科学实践哲学——“本体论对称性原则”下的综合

蔡仲

(南京大学 哲学系,南京210023)

摘要:拉图尔的本体论对称性原则绘制出广阔的人类—非人类的网络,在其中实践得以形成和定位,科学哲学返回科学实践。但拉图尔对本体论对称性原则的符号化处理使他陷入相对主义。对本体论对称性原则的批判性发展,就构成了后继科学实践哲学的发展主线。本体论对称性原则主导下的科学实践哲学向我们展现出一种生成论意义上的世界观。

关键词:本体论对等性原则;科学实践哲学;生成论

1992年,皮克林主编的《作为实践与文化的科学》出版后,科学哲学出现了“实践转向”,标志是拉图尔等人提出的“行动者网络理论”、皮克林的“冲撞理论”、劳斯的“研究实践的动力学”、哈拉维的“赛博体技科学观”等。上述研究进路的共同特征是,清楚认识到主流科学实在论与社会建构论的基本立场的极端性,力图通过对“科学实践”的突出强调,达到两者的适当整合,以实现对两者的超越。
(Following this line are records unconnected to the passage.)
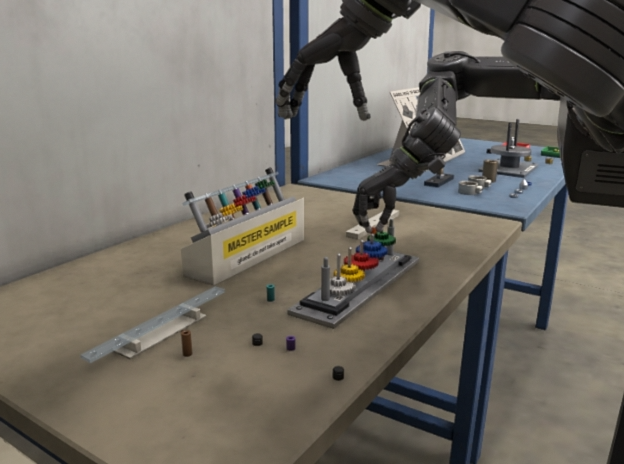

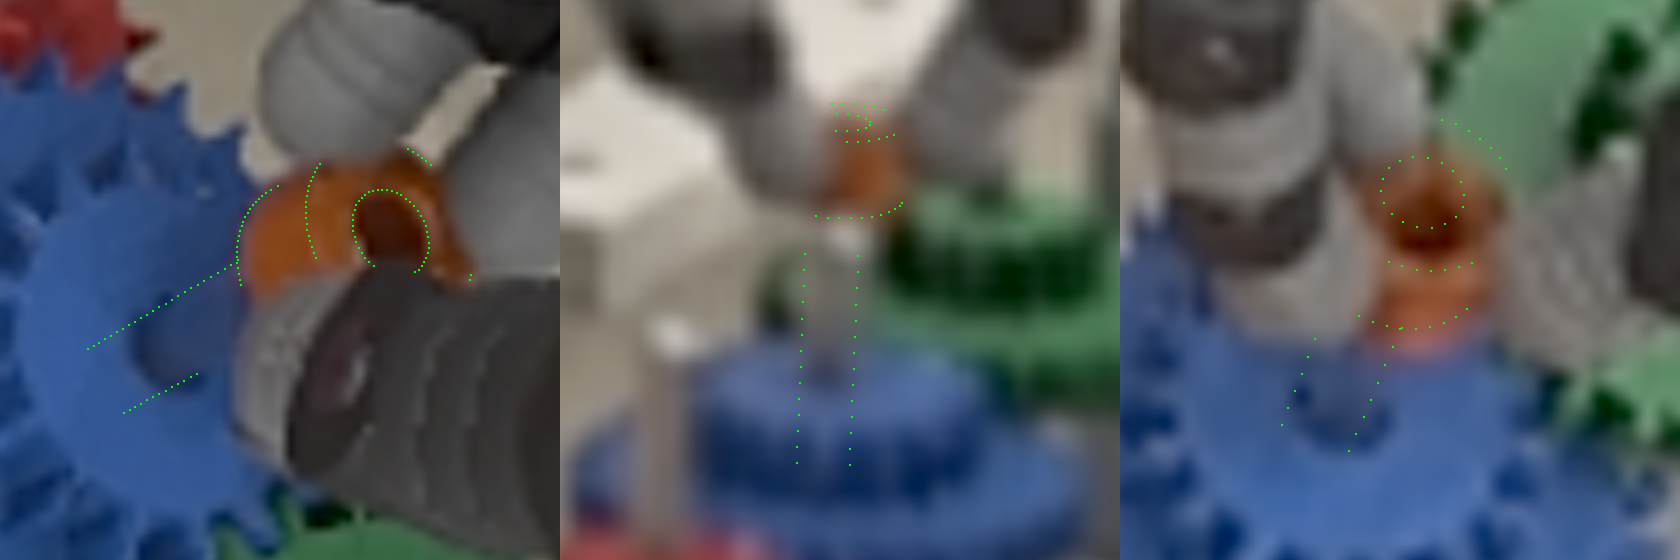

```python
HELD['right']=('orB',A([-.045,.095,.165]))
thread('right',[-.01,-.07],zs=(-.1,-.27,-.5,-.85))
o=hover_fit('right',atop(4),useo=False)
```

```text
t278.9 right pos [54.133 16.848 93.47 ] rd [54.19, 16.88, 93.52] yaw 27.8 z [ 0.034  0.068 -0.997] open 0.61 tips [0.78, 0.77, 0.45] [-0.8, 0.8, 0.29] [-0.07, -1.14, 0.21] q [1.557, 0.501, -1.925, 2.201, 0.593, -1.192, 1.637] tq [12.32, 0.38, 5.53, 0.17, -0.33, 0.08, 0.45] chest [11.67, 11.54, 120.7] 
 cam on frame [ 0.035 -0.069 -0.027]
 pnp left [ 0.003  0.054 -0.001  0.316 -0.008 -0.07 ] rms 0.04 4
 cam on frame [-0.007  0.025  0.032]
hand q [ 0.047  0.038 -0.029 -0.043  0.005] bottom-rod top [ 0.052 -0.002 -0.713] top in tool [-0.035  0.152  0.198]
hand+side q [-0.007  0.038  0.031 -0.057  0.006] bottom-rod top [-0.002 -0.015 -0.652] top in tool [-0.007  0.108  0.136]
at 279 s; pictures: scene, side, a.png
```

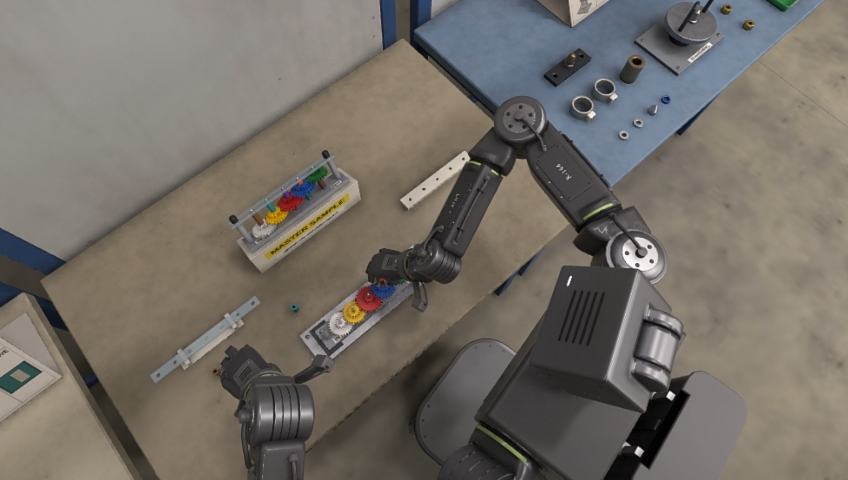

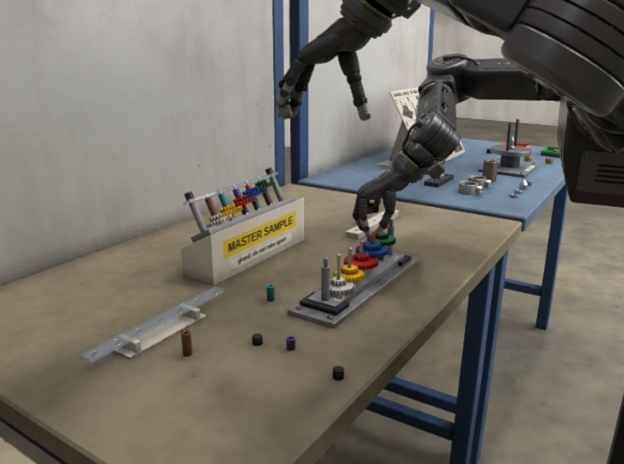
“科学实践哲学”,顾名思义,就是从“科学实践”——科学家的实验室活动或田野研究,而非“科学理论”出发,去研究科学知识的建构及其哲学问题。由于“科学实践”本身涉及到多维度的活动,因此,科学实践哲学一开始就显示出一种跨学科研究的特征。

尽管科学实践哲学开始表现出强大的学术生命力和社会影响力,但仍然存在诸多问题。从理论视角来看,当下科学实践哲学的主要问题是,虽然科学实践哲学的共同特点体现为采用自然主义的研究途径,但从整体而言,各主要流派并未表现出紧密的理论关联性。产生这一现象的主要原因有以下两点:(1) 理论视角的多元化导致彼此理解的不充分性或误解,例如,拉图尔理论的背景是符号学与尼采哲学,皮克林采用了美国的实用主义,劳斯采用了库恩与海德格尔的解释学,哈金采用了福柯的历史本体论,林奇采用了胡塞尔的现象学与伽芬克尔的常人方法论,道斯顿等人采用了法国的巴什拉的历史主义科学哲学,哈拉维采用了怀特海的过程哲学,海尔斯采用梅洛-庞蒂的现象学。(2) 不同的学术背景,也导致他们研究对象的多样化。例如,拉图尔与哈拉维关注生物学,皮克林、林奇与哈金关注实验室的物理学,劳斯关注对科学哲学的“实践重构”,道斯顿等人关注“科学的实践史”,海尔斯关注人工智能。由于当代科技的复杂特点,相关对象的经验研究是一项耗时耗力的工作,再加上理论视角的多元化与研究对象的多元化,所以导致现有的“科学实践哲学”在整体上呈现出一种离散状态。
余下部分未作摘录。